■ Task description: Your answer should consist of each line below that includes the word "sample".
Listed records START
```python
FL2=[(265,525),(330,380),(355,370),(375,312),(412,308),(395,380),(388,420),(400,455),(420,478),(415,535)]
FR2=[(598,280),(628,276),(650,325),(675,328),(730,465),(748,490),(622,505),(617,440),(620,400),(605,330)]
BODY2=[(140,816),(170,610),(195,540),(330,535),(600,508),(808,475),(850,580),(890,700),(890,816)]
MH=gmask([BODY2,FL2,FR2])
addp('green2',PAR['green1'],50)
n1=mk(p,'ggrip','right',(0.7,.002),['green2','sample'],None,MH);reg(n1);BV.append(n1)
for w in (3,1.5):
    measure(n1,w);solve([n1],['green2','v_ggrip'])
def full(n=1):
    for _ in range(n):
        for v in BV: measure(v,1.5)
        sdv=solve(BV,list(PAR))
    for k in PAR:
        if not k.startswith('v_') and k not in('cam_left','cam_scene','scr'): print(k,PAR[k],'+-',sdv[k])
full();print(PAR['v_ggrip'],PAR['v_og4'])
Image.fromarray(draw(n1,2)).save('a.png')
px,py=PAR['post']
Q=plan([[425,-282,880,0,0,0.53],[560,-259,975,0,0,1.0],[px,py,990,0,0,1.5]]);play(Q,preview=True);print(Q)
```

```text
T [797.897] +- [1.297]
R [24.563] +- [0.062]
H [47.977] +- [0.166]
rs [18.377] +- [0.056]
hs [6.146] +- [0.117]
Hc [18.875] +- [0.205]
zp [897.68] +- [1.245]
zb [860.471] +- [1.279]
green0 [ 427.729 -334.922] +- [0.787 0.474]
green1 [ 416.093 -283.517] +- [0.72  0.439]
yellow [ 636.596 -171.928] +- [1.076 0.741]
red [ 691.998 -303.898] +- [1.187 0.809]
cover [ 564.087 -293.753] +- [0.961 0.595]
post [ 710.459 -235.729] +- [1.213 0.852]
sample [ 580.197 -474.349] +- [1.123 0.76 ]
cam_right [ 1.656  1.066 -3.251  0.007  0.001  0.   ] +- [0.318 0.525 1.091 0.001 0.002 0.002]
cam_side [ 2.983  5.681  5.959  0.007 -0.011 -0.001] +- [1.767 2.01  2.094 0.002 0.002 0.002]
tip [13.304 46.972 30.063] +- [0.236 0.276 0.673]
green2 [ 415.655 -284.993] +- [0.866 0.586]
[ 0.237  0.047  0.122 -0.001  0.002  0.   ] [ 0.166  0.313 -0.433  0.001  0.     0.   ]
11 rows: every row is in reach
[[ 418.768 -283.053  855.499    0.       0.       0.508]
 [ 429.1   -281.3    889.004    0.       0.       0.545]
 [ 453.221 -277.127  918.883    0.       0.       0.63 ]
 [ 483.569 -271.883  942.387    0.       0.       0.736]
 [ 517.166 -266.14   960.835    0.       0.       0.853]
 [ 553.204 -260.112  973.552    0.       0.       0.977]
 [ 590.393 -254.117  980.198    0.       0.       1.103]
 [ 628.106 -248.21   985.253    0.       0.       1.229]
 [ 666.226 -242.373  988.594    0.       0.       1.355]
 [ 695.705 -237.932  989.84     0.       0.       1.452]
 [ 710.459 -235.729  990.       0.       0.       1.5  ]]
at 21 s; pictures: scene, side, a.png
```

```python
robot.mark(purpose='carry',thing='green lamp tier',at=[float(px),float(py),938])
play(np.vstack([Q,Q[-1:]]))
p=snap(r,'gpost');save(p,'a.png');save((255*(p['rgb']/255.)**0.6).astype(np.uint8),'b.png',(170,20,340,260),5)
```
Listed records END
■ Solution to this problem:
n1=mk(p,'ggrip','right',(0.7,.002),['green2','sample'],None,MH);reg(n1);BV.append(n1)
sample [ 580.197 -474.349] +- [1.123 0.76 ]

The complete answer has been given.